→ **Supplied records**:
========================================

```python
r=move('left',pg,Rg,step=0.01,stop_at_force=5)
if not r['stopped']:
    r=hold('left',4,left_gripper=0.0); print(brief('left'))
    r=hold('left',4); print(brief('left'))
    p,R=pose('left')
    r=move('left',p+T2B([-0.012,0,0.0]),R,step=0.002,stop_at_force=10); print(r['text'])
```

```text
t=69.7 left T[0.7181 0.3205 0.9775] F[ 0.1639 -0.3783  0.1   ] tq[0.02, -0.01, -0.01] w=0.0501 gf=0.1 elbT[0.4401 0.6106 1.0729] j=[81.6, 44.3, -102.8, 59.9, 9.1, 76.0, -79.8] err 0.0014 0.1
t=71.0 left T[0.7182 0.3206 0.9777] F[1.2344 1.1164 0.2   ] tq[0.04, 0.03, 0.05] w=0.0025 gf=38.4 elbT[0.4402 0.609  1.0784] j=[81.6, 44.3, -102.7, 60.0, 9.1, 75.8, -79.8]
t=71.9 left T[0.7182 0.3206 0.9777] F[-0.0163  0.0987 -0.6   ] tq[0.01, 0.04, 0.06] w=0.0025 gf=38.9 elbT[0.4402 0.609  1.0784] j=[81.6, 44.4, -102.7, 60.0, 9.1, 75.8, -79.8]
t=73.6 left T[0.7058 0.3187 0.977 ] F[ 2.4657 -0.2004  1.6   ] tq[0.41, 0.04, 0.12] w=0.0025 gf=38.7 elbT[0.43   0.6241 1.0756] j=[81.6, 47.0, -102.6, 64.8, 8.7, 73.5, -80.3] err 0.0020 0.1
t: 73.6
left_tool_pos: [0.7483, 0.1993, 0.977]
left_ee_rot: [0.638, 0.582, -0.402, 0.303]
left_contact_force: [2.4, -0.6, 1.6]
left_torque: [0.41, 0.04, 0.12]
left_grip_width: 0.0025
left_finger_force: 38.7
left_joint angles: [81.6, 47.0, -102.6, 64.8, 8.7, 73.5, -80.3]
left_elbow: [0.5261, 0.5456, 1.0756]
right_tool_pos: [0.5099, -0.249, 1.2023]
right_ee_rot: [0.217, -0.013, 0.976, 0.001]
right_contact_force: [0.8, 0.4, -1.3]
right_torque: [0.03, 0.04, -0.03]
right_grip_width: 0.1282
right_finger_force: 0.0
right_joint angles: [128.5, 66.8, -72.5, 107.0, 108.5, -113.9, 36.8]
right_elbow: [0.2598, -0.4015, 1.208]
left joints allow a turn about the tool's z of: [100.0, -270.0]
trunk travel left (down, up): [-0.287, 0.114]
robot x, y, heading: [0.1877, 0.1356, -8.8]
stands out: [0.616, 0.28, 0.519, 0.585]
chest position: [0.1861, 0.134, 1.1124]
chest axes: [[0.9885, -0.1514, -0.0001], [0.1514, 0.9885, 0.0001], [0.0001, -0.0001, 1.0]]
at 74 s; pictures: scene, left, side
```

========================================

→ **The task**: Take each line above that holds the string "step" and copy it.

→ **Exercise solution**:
r=move('left',pg,Rg,step=0.01,stop_at_force=5)
    r=move('left',p+T2B([-0.012,0,0.0]),R,step=0.002,stop_at_force=10); print(r['text'])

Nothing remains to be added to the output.